Митя с Поль впереди; остановились, закурили. Алеша жадно, вопреки истоме и голоду, наблюдал. Как хотелось, но что-то мешало воспринимать этих двух по отдельности: вот мужчина, вот женщина. Нет, муж да жена — только так. Единство, обусловленное семейной привычкой или… Не знаю, на языке завертелась народная мудрость: муж да жена — одна сатана. В золотой день вошел сатана и подмигнул. Алеша высказался, чтобы избавиться:
— Муж да жена — одна сатана.
— Это ты про них?
— Так, поговорка. Они давно женаты?
— Давным-давно. Наверное, с восемнадцати.
— А почему у них нет детей?
— Должно быть, не хотят. И так хорошо.
Да, Лиза подтвердила его собственное наблюдение.
— Но я не понимаю. Если он занимается Апокалипсисом…
— Чем?
— Ну, Страшным Судом. Как ему только в голову пришло? Он тебе рассказывал?
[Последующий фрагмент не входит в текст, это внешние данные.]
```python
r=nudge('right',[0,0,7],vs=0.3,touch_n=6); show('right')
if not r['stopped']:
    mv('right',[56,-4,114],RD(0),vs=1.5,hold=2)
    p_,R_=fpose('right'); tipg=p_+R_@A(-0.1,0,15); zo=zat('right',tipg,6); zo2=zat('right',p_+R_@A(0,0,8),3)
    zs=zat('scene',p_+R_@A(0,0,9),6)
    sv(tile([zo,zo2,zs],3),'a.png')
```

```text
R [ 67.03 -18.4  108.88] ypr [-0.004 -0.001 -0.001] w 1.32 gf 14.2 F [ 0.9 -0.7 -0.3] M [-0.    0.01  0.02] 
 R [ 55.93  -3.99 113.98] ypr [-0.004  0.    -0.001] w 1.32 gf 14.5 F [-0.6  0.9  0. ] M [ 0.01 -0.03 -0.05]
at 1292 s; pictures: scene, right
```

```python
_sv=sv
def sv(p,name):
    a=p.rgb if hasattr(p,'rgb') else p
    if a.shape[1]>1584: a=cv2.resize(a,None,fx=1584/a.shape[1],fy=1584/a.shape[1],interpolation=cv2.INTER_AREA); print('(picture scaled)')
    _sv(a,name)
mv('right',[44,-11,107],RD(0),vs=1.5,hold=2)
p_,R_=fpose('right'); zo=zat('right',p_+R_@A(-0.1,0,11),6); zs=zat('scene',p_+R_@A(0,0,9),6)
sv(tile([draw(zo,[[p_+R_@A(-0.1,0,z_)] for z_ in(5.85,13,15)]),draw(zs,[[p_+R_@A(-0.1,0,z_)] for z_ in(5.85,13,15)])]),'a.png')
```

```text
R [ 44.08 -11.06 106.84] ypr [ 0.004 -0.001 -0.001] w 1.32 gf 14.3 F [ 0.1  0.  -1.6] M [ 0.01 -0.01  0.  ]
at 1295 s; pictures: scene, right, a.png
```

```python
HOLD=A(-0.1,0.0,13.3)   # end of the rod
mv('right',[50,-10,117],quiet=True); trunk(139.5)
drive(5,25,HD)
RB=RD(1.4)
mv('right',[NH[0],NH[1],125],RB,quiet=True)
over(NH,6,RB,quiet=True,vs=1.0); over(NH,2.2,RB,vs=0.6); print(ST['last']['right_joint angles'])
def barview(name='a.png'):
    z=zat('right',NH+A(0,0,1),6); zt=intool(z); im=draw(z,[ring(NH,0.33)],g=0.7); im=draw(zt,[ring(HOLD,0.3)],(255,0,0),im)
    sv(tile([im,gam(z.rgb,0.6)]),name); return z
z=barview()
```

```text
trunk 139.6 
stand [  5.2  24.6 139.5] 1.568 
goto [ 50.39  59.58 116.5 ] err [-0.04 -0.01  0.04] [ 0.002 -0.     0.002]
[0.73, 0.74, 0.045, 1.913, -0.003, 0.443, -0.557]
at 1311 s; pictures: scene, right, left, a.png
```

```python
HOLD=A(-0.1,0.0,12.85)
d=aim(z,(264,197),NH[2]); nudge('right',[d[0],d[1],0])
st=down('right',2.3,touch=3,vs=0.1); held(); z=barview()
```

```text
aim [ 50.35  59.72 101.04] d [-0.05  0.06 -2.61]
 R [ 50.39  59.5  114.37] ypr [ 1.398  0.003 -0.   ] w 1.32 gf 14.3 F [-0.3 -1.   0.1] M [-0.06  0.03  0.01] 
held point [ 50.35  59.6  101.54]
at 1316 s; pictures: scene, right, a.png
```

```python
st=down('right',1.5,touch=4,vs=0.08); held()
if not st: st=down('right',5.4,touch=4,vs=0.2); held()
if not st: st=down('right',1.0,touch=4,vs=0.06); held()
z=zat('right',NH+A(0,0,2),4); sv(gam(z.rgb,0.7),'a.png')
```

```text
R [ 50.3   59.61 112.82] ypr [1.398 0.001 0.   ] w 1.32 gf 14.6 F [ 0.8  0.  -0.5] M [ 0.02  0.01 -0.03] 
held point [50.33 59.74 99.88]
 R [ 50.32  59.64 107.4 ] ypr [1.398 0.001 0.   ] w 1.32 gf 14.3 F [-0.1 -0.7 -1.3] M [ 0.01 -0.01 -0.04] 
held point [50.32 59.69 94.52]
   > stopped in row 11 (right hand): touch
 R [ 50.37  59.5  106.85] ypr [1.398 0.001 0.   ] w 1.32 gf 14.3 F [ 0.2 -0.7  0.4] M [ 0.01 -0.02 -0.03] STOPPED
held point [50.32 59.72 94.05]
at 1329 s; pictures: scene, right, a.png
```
— Не мне, маме. Мама считает его чуть ли не гением.
— Кого — твоего дядьку?
— Ну и что, что дядька!
— Ладно. Что он рассказывал?
— Понимаешь, я не помню, почти два года назад.
— И он все пишет?
— А куда торопиться. Ведь не напечатают?
— Это само собой. Вот я и говорю: на мистику не проживешь. А они живут роскошно.
Алеша находился в том несчастном возрасте, который требует немедленной социальной экспроприации, гонит в «Народную волю», «Народную расправу», в «Черный передел».
— Прям, роскошно! Все старье, родительское. Вообще они живут на переводы.
— До сих пор родители деньги переводят?
— Алеш, с тобой умрешь. Митя переводит всякие национальные романы.
— С какого языка?
— С какого дадут. По подстрочникам.
— Что за штука?
— Буквальный перевод, слово в слово.
— А Митя что делает?
— Все. Там ведь ничего не поймешь, я пробовала: ни-че-го. Вот из этого он должен сделать что-то понятное, книжку сделать, ясно?
— И кто-нибудь читает?
— Это никого не колышет. Главное — договор заключить. А Митю ценят за стиль, даже просят выручить, если уж совсем никуда. Притом после него редактору делать уже нечего.
— А этот что делает?
— Правит и правит.
— То есть неграмотные обороты?
— Все, что захочет. Любое слово может заменить. Представляешь?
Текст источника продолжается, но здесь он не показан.